The regulator has allowed manufacturers Biogen-IDEC and Elan Corporation to restart trials of the drug a year on from its suspension in February 2005, after three patients developed progressive multifocal leukoencephalopathy (PML), a brain infection which is frequently fatal.

The drug had passed through phase III and had been launched onto the US market at the beginning of 2005, only to be pulled from the market within weeks after the death of two patients, and another who became critically ill.

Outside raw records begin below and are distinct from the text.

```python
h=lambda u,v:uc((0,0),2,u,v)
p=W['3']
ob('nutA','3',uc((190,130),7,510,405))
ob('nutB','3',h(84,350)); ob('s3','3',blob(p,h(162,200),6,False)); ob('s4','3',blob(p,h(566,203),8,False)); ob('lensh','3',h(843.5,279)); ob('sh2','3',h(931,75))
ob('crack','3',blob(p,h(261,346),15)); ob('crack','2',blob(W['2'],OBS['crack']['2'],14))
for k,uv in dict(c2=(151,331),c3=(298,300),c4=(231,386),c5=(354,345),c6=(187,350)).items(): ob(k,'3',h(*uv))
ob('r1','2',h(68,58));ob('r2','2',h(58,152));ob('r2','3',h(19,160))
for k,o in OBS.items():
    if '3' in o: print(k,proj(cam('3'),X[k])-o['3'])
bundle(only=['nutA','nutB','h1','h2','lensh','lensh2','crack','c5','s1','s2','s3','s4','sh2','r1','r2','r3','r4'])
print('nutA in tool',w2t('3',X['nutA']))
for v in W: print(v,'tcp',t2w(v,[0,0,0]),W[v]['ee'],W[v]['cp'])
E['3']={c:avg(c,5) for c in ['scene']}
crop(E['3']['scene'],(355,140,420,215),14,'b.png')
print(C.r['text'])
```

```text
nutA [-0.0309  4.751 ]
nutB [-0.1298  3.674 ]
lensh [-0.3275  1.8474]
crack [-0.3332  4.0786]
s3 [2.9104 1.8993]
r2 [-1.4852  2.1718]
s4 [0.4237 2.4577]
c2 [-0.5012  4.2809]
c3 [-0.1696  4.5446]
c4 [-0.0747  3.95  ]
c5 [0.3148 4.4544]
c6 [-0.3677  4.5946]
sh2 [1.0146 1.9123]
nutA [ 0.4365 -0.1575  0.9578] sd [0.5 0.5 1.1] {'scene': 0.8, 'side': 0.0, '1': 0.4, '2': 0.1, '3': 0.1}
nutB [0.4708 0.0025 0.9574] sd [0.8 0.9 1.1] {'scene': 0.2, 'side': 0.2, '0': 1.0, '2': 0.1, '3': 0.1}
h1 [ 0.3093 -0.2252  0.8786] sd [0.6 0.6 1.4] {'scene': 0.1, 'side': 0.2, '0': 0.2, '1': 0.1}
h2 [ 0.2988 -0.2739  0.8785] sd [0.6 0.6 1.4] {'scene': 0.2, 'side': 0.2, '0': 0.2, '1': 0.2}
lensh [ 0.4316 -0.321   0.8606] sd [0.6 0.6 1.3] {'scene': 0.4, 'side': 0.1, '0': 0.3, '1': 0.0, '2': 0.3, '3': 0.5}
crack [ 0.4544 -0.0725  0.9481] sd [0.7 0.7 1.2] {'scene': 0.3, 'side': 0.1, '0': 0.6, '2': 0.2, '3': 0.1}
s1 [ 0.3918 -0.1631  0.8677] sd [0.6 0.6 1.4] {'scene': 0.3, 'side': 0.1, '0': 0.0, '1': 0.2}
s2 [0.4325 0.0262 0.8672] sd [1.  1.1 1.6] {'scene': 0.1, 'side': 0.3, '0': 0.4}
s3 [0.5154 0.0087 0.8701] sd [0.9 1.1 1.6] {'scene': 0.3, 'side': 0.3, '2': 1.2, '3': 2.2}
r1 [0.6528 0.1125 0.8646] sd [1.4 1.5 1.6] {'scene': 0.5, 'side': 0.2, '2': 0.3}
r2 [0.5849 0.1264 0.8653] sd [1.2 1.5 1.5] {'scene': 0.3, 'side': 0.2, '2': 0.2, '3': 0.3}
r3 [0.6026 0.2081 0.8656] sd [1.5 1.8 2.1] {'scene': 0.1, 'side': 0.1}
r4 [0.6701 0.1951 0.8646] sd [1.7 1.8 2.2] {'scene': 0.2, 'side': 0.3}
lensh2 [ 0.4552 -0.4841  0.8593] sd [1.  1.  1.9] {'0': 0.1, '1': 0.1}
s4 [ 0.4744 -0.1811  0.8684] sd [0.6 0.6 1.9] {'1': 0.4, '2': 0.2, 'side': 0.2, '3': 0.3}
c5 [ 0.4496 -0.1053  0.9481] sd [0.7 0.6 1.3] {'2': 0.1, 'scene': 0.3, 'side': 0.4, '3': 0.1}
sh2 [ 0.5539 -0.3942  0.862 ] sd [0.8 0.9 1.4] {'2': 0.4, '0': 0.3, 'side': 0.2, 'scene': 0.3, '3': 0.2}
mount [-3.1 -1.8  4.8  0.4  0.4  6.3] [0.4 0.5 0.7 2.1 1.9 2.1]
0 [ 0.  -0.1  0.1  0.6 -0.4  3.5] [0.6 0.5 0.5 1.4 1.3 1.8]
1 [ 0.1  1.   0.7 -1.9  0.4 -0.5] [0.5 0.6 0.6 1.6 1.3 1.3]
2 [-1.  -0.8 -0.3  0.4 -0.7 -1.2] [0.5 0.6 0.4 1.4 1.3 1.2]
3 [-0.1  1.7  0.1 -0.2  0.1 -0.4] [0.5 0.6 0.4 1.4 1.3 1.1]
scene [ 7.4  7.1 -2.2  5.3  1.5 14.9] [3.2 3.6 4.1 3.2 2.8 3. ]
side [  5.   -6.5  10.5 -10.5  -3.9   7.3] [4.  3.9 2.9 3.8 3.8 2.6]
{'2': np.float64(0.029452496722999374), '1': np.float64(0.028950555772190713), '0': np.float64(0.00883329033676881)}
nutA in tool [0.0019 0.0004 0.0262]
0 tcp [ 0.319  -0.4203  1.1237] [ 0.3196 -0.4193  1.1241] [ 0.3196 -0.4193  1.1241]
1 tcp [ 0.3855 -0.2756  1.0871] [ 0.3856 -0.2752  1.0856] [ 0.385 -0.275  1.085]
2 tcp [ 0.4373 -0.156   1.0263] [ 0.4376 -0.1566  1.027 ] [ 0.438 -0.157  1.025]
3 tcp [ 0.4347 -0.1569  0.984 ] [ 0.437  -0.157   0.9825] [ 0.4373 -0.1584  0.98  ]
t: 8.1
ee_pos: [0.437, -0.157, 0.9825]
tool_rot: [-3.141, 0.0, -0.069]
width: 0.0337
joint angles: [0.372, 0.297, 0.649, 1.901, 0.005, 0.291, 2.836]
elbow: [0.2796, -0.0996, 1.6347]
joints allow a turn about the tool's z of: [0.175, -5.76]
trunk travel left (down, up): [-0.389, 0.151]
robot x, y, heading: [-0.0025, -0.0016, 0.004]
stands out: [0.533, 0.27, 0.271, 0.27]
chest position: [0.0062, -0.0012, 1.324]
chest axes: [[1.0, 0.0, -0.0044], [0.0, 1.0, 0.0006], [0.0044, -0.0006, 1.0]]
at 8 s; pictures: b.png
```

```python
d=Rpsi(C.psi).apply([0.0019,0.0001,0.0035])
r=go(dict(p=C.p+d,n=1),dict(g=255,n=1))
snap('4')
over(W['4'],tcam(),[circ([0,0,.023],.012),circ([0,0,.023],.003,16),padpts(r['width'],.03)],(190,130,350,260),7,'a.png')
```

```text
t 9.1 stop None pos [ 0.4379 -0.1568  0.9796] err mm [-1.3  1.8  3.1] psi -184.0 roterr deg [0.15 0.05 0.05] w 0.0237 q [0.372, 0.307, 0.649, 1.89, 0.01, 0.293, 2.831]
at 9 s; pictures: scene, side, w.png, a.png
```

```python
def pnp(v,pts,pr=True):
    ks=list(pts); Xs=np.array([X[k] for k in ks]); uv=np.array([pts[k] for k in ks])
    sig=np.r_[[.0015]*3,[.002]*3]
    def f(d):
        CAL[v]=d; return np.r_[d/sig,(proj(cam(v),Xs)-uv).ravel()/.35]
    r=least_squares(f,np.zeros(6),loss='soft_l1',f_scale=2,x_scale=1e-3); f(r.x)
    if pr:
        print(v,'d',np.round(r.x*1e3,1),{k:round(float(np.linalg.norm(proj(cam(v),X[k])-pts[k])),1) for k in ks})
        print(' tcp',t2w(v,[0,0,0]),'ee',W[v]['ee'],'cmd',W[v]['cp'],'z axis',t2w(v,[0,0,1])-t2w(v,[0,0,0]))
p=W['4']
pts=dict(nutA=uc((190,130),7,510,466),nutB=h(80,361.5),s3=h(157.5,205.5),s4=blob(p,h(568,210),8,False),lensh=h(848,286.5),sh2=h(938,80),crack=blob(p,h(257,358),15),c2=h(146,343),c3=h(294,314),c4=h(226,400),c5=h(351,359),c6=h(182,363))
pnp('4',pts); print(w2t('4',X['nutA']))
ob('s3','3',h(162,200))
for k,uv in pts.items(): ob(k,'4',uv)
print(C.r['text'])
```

Two patients were being treated with Tysabri (natalizumab) for MS, and one patient being treated for Crohn's Disease.

The drug had once been tipped to be a giant step forward in the treatment of MS, and was forecast to earn the marketing partners more than $1 billion in peak sales.

Now the drug returns to small scale safety trials, with MS patients resuming treatment after talking to their doctors about the potential risks and potential benefits of the drug.

The FDA said that although the drug had shown benefit in patients with relapsing-remitting MS, it stressed that concern about PML remained.

The companies are working with the FDA to uncover any undiagnosed early stage PML, discover what factors might have contributed to the three known PML cases, and to look at what could be done to minimise risk in the future.

An FDA committee will meet on 7 March to consider its future, including a possible return to the market and a risk management plan.